The Hawke Government sought informal advice from Gruen from time to time and asked him to participate in several inquiries into economic policy matters. His greatest achievement was the unanimity of purpose he brought to a large group of people from very different walks of life comprising a committee to advise Government on the design of the assets test for government benefits. Under Gruen's chairmanship, the committee unanimously recommended that the test not exempt the family home from the assets test, though this advice proved too radical for the Government and the family home has been exempted from the assets test ever since.

Retirement and legacy

At Gruen's testimonial dinner in 1986, former Prime Minister Gough Whitlam joked about Gruen's retirement, about the improved stature of economics in response to recent economic difficulties, and about the resignation of John Stone from his position as Secretary to the Federal Treasury to become a politician with the right of centre National Party. "When I first entered public life in Australia no one particularly noticed if economists retired, and still less, no one particularly cared how they spent their retirement. Now of course, everybody notices and everybody cares".
Gruen remained at the ANU in an emeritus position and continued working at his usual pace, writing many articles and helping others with their work.

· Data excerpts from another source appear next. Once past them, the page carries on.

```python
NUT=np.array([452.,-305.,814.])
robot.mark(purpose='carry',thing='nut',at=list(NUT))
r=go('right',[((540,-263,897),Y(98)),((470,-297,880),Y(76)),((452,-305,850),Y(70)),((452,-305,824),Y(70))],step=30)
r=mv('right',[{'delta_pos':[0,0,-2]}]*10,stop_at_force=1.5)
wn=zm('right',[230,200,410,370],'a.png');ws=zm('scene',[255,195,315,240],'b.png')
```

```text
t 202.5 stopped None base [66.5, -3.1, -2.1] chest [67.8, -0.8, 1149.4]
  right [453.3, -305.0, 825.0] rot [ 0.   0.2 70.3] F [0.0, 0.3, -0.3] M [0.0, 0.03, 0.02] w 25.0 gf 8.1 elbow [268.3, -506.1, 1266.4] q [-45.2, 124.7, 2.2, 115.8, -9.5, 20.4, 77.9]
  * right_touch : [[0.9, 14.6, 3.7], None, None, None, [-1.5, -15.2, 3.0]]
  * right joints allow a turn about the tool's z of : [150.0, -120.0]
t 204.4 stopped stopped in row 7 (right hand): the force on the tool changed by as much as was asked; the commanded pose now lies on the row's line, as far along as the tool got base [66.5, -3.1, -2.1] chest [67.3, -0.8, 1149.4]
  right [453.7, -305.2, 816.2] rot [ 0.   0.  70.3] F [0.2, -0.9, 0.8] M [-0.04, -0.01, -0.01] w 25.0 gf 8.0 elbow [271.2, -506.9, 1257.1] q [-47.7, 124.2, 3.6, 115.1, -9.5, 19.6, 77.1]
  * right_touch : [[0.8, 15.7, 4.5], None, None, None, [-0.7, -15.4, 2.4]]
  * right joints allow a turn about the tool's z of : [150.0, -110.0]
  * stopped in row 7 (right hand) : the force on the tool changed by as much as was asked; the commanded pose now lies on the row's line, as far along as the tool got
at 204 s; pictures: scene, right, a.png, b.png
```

In 1996 he was diagnosed with bladder cancer. His doctor asked if he had ever worked with aniline dyes. Though his time in England had saved him from the Nazis, his brief stint at the printers was probably responsible for the cancer. Despite surgery and chemotherapy, he died at the age of 76 in the John James Hospital in Canberra.
As a memorial to celebrate his life, his son Nicholas pointed to the following passage. In describing Gruen's fellow Austrian – composer Joseph Haydn – it uncannily summarised Gruen's qualities and even his two minor physical ailments.
Gruen's final legacy to Australian economics is probably his two sons. Dr David Gruen has forged a successful career as a professional economist at the Reserve Bank of Australia and then as a senior official at the Federal Treasury, where he headed the Macroeconomic Group. Dr Nicholas Gruen was an architect in the 1980s of the widely admired Button Car Plan – a plan for the transition of Australia's car industry to a regime of lower tariffs and higher export orientation – and has since advised the Business Council of Australia and the Productivity Commission as well as authoring reports for the Committee for Economic Development of Australia.